Más allá del talento, el carácter. Y aquí entra un rasgo muy mallorquín que yo valoro mucho: la humildad. Ese talante tranquilo, sin prisas, que permite hacer proyectos a largo plazo. Rafael llegó muy alto, muy joven, pero sin acelerar artificialmente el proceso. Hizo las cosas paso a paso, según tocaba. Porque si intentas forzar los pasos demasiado rápido, acabas generando más estrés que progreso.
Y tú mismo has elegido Marratxí para tu proyecto formativo. ¿Qué te llevó a instalarte aquí?
Este lugar me encanta. Estamos en Sa Planera, y tiene esa sensación de pueblo, de espacio cercano. Está un poco apartado, no es un lugar de paso. La gente que viene aquí lo hace expresamente. Eso hace que quien llega sepa exactamente dónde viene y por qué.
Si tuvieras que definir tu filosofía metodológica…
Nuestro sistema parte del aprendizaje a través del error. Hay una frase de Einstein que dice: “Yo no enseño a mis alumnos, solo creo las condiciones para que aprendan.” Eso es exactamente lo que hacemos. Planteamos problemas y dejamos que sean ellos quienes busquen la solución. Si no la encuentran, entonces intervenimos.
No tenemos prisa. Sabemos que el conocimiento que nace de la propia investigación llega mucho más lejos que el que te dan ya digerido. Evidentemente, todo esto va acompañado de disciplina, pero lo más complicado de verdad no es la disciplina, sino el esfuerzo.
¿El esfuerzo?
Sí. La gente confunde esfuerzo con regularidad. El esfuerzo es irregular. Puedes estar dando un 70%, pero en el momento clave eres capaz de dar un 300%. Los grandes jugadores que he conocido no eran siempre los más disciplinados, pero sí los que sabían esforzarse al máximo cuando hacía falta. La disciplina es la base, sí, pero lo que realmente te hace diferente es la capacidad de exigirte todo lo que tienes en el momento decisivo.
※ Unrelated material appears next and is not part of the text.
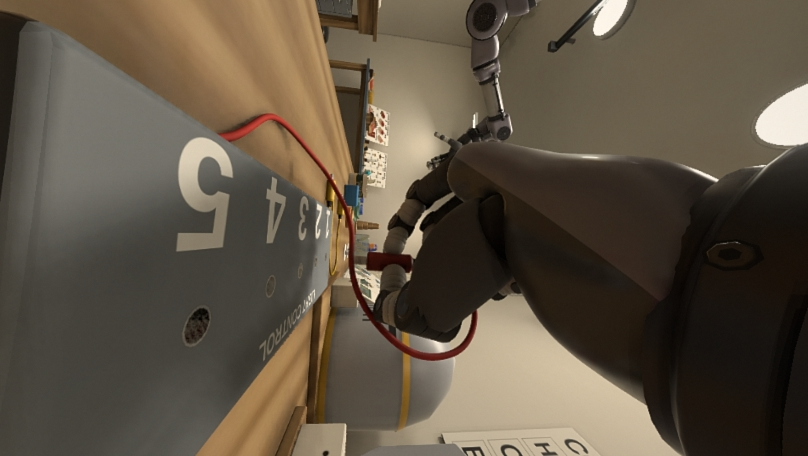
¿Qué tipo de alumnos acuden a tu academia?
Este año ha venido mucha gente de la isla, pero hasta ahora prácticamente un 70 % de los jugadores eran de fuera, de todo el mundo. Ahora tenemos un porcentaje mayor de gente de aquí. No queremos crecer más: si queremos mantener la calidad, no podemos masificarnos.
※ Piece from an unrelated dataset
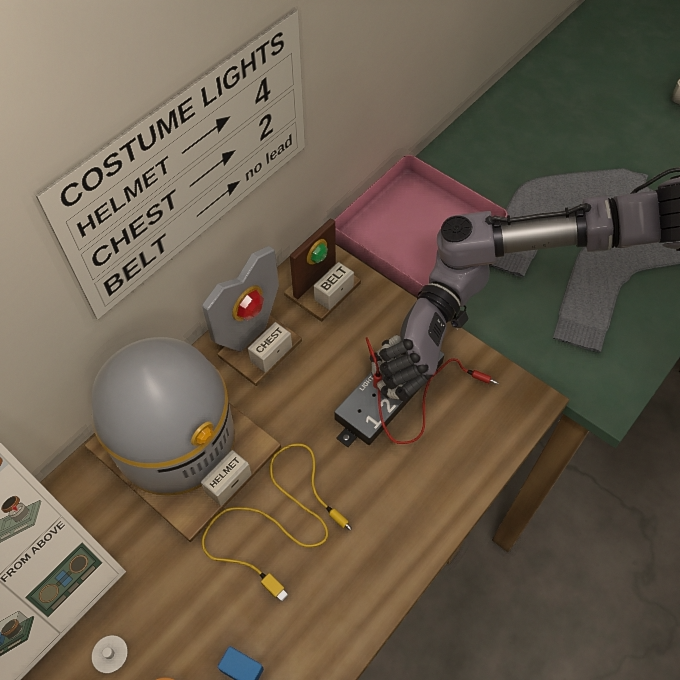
¿Cuál es el error más frecuente de los padres y entrenadores cuando hay una “joven promesa”?
El primer error es pensar que es una joven promesa. Lo que debemos entender es que solo uno de cada 12.000 jugadores llega a ser profesional.
Tienes un método que muchos definirían como muy estoico. No hay lujo ni glamour: hay trabajo y disciplina.
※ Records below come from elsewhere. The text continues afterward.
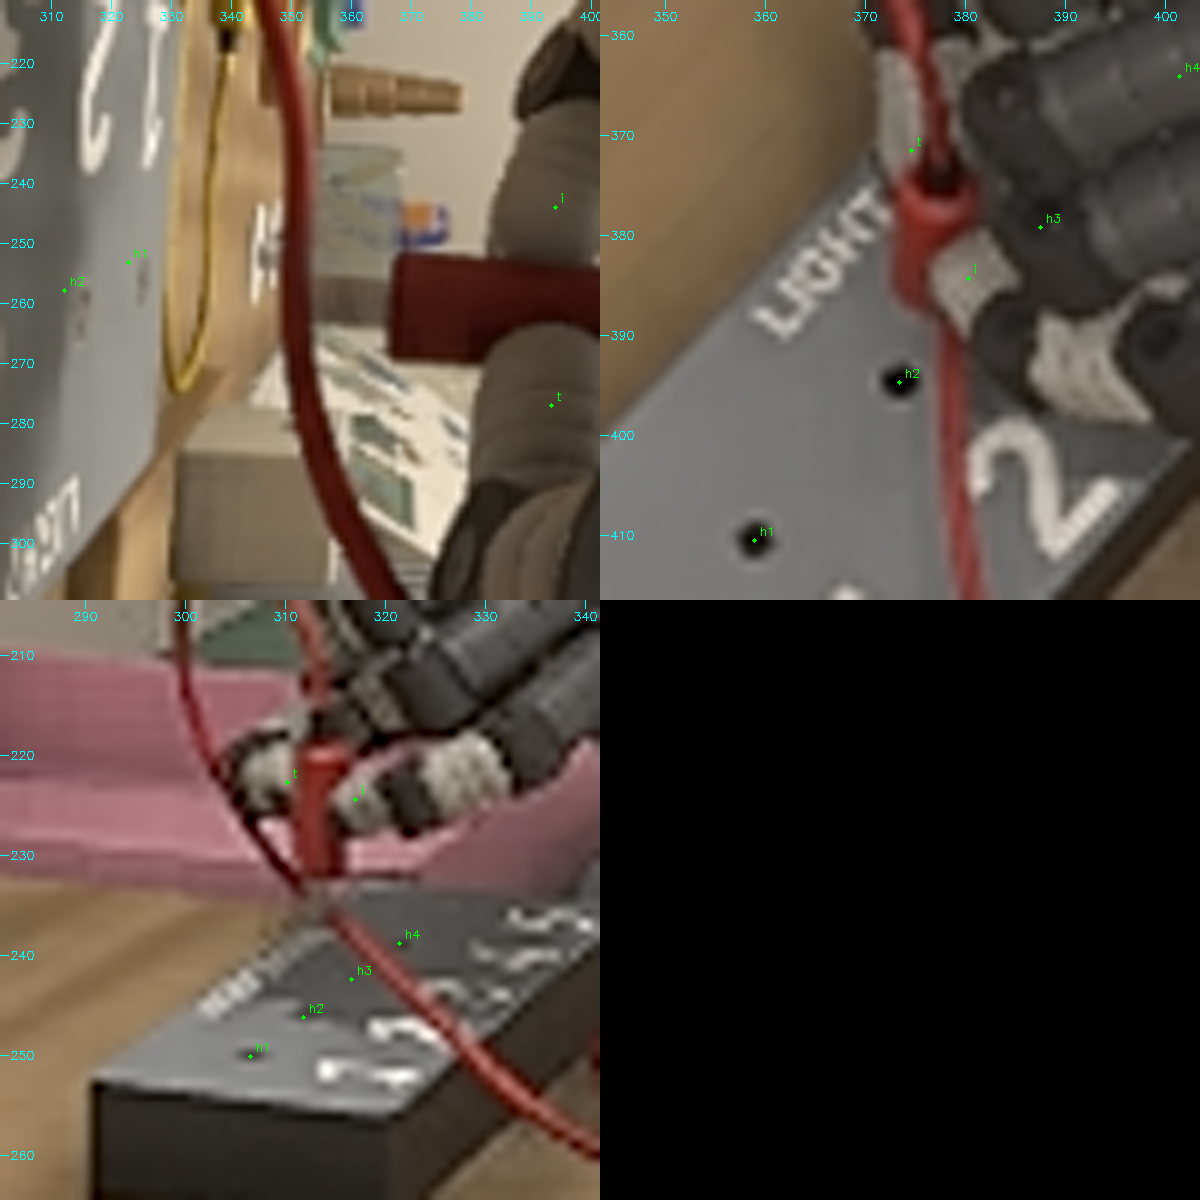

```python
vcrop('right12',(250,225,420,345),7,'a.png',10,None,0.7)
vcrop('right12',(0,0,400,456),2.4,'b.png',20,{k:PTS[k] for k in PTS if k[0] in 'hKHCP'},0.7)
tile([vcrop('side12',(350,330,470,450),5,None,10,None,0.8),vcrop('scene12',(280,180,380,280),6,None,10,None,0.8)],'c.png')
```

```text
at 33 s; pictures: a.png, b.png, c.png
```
Lo mires como lo mires, el lujo debilita. Hay una frase que me gusta mucho: “Cría a tu hijo como si fueras pobre, aunque seas rico, y tendrás un genio”. Aquí los alumnos desarrollan mucha autosuficiencia. Nuestro planteamiento es una bofetada de realidad, y eso les ayuda a crecer y a plantearse las cosas con más madurez. El fracaso es una base excelente para crear, porque obliga a reflexionar. Si solo ganas, eres débil, porque ganar no exige reflexión: solo se celebra. En el deporte, o ganas o aprendes.
¿Por qué crees que en Mallorca hay este nivel de deportistas de élite en tenis, baloncesto o ciclismo?
El nivel deportivo en Mallorca es brutal, pero los mallorquines no son conscientes de ello. No somos muy espectadores, no somos de llenar estadios, pero sí sabemos gestionar bien los tiempos, con calma y humildad.
Ese sentimiento de tranquilidad creo que es clave. Y también la modestia: que no significa dejar de ver lo que haces bien, sino no convertirlo en bandera y seguir trabajando en lo que debes mejorar. Eso ayuda muchísimo a consolidar proyectos de éxito.